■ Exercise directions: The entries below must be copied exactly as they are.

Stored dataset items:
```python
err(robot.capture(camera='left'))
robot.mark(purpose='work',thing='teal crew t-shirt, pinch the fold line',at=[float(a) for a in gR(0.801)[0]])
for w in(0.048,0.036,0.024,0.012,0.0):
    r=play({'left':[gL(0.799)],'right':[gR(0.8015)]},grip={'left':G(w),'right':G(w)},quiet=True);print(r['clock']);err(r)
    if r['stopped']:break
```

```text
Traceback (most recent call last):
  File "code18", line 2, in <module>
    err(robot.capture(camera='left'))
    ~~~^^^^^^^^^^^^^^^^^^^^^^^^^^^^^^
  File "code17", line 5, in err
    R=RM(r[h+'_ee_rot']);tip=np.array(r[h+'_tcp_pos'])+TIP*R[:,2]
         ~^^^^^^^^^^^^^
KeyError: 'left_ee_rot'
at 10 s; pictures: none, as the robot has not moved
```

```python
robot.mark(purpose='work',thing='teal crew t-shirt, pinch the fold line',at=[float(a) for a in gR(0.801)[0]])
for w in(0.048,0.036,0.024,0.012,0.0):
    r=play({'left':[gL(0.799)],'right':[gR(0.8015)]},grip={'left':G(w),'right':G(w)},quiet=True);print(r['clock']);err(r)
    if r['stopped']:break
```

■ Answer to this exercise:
```python
err(robot.capture(camera='left'))
robot.mark(purpose='work',thing='teal crew t-shirt, pinch the fold line',at=[float(a) for a in gR(0.801)[0]])
for w in(0.048,0.036,0.024,0.012,0.0):
    r=play({'left':[gL(0.799)],'right':[gR(0.8015)]},grip={'left':G(w),'right':G(w)},quiet=True);print(r['clock']);err(r)
    if r['stopped']:break
```

```text
Traceback (most recent call last):
  File "code18", line 2, in <module>
    err(robot.capture(camera='left'))
    ~~~^^^^^^^^^^^^^^^^^^^^^^^^^^^^^^
  File "code17", line 5, in err
    R=RM(r[h+'_ee_rot']);tip=np.array(r[h+'_tcp_pos'])+TIP*R[:,2]
         ~^^^^^^^^^^^^^
KeyError: 'left_ee_rot'
at 10 s; pictures: none, as the robot has not moved
```

```python
robot.mark(purpose='work',thing='teal crew t-shirt, pinch the fold line',at=[float(a) for a in gR(0.801)[0]])
for w in(0.048,0.036,0.024,0.012,0.0):
    r=play({'left':[gL(0.799)],'right':[gR(0.8015)]},grip={'left':G(w),'right':G(w)},quiet=True);print(r['clock']);err(r)
    if r['stopped']:break
```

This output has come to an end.